I have opened the mail to find IPs. Is that what you do?

Curt Harms
03-10-2016, 11:34 AM
I use Thunderbird as an email client. Both it and Firefox will, when hovering over a link, show the url associated with the link without activating anything. We then forward anything claiming to be from Chase, Bank of America, Verizon or whoever to their email abuse/fraud address. I often add a note about it being too bad that a Fortune 100 company can't afford their own email service but must use one in Russia, Eastern Europe or China.:D

Brian Elfert
03-10-2016, 6:48 PM
Our corporate email server includes a subscription to a continuously updated list of bad IPs. At least two thirds of all of all of our email comes from IPs on that list. Those emails are immediately rejected.

Dan Hintz
03-11-2016, 7:04 AM
Dan,

What OS do you use, what mail app, and how do you determine and then block IPs?

I have opened the mail to find IPs. Is that what you do?

All blocking is done at the ISP level... since my mail comes in through my web hosting service, I merely set up a list that does not allow those IPs access. If someone were to surf to my website using one of those IPs, they would get a "cannot connect to website" error. Mail from those IPs gets bounced back as if my server doesn't exist, so they can't even collect my emails as being active just from not getting bounced back.

As new junk mail gets through, I look at the originating IP and add it to the list. As I said, I'm down to a few junk emails/month. It is probably the lowest level I've seen since setting up my website 10 years ago.

Chuck Wintle
03-11-2016, 7:39 AM
There is a drastic climb in effort via email for phishing attacks to gather more current info for valid accounts.
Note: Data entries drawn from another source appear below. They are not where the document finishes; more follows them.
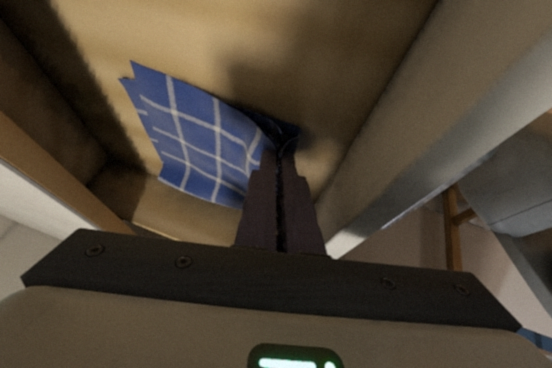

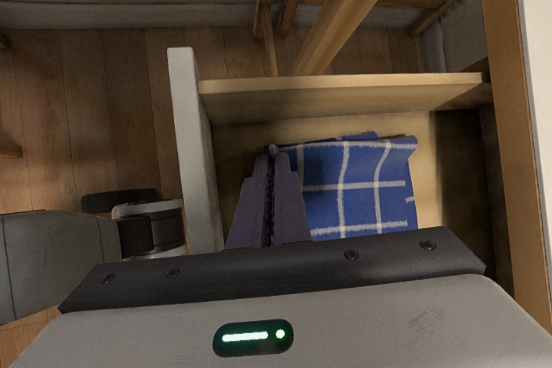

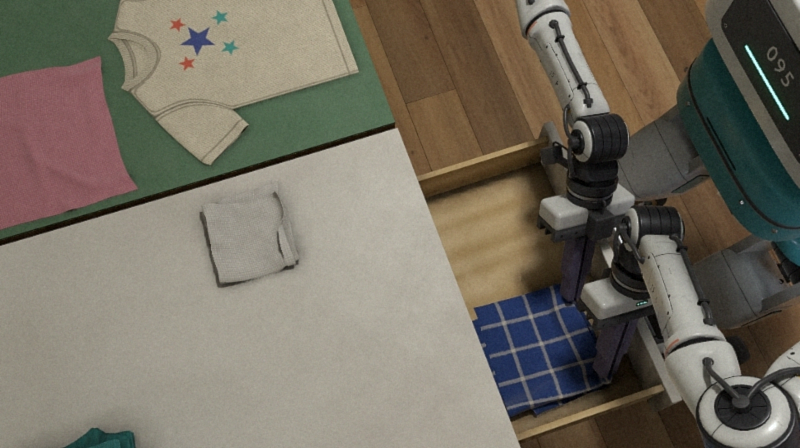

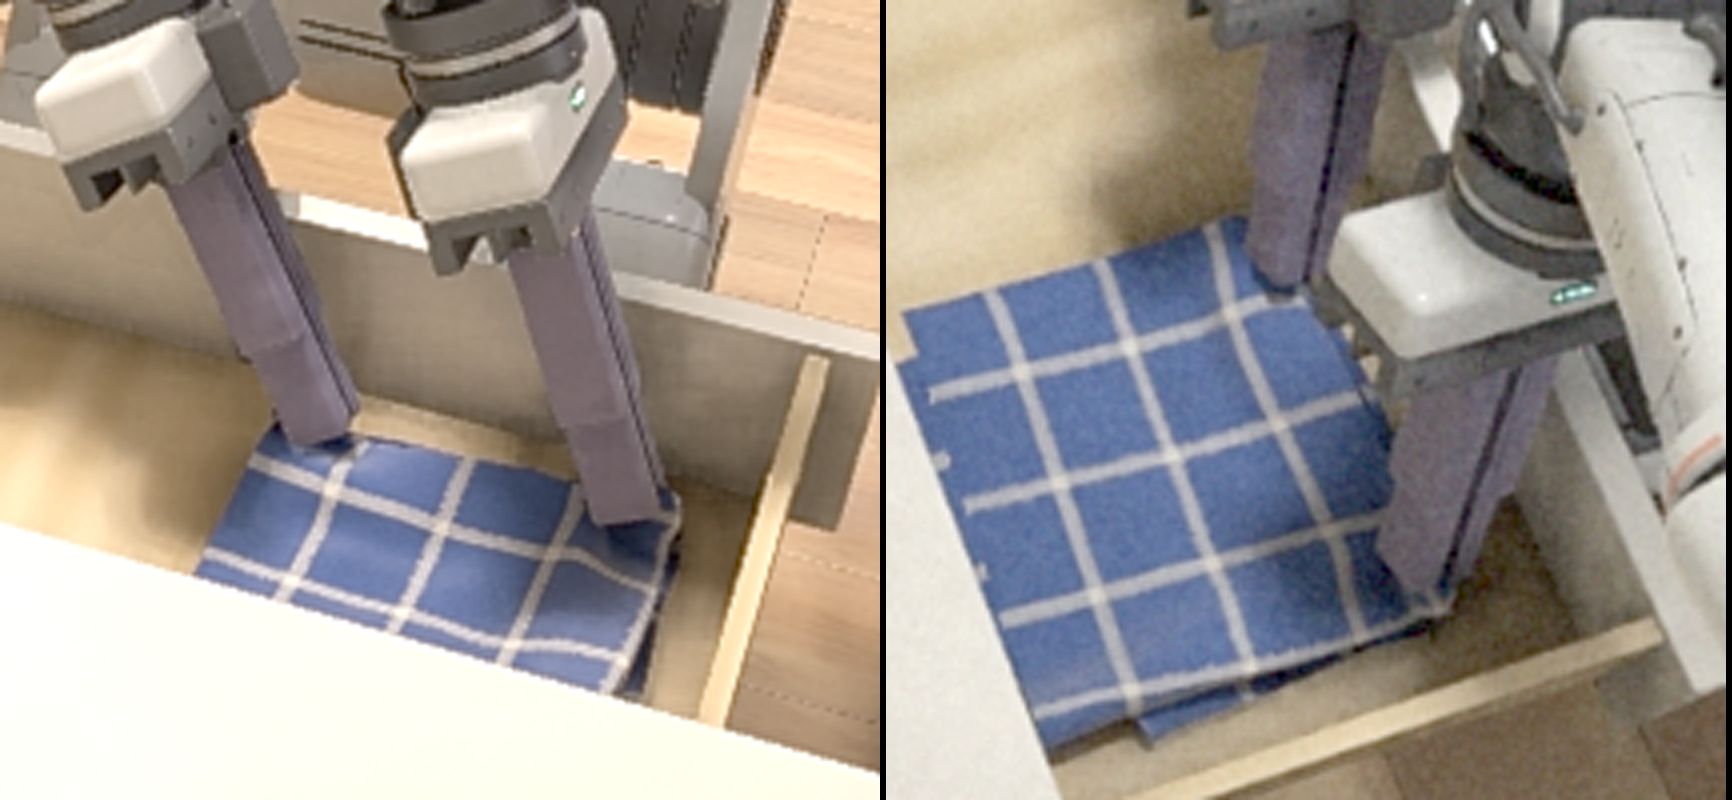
Do NOT click on "unsubscribe" in most cases due to this only confirming a valid and working email address. I operate on the rule that if I don't know you and I'm not expecting an email from you? The message gets deleted. Plain and simple. :)

I use thunderbird email client and it seems to work well after it has been "trained" to reject bad/suspect email. I never see the email as it goes automatically into the junk folder which empties when thunderbird is closed. My rule of thumb is to delete any email that is requesting info. If you think an account has some kind of issue then login in via the normal method and see.

Dan Hintz
03-11-2016, 9:46 AM
I use thunderbird email client and it seems to work well after it has been "trained" to reject bad/suspect email.

I totally disagree... I love TB (what I use), but it's quite dumb in its methods of junk mail detection. Its basically using "same email" and "same image" detection. If you want even remotely useful detection/rejection, you have to spend a lot of time writing rules that look for specific titles, body text, etc. A properly built Bayesian filter would be 100x better, but for whatever reason they refuse to include one.

Chuck Wintle
03-11-2016, 3:42 PM
its a consumer grade email client but for my needs it works well.

Bill Cunningham
03-15-2016, 9:26 PM
I block all of those New top level domains. I.e. .top,.xyz,.download,. Etc. There must be a hundred of them an all I have ever got from any of them is spam

Dan Hintz
03-16-2016, 5:42 AM
I block all of those New top level domains. I.e. .top,.xyz,.download,. Etc. There must be a hundred of them an all I have ever got from any of them is spam

Interesting... don't think I've received a single spam message from any of them yet. Everything comes from a .com.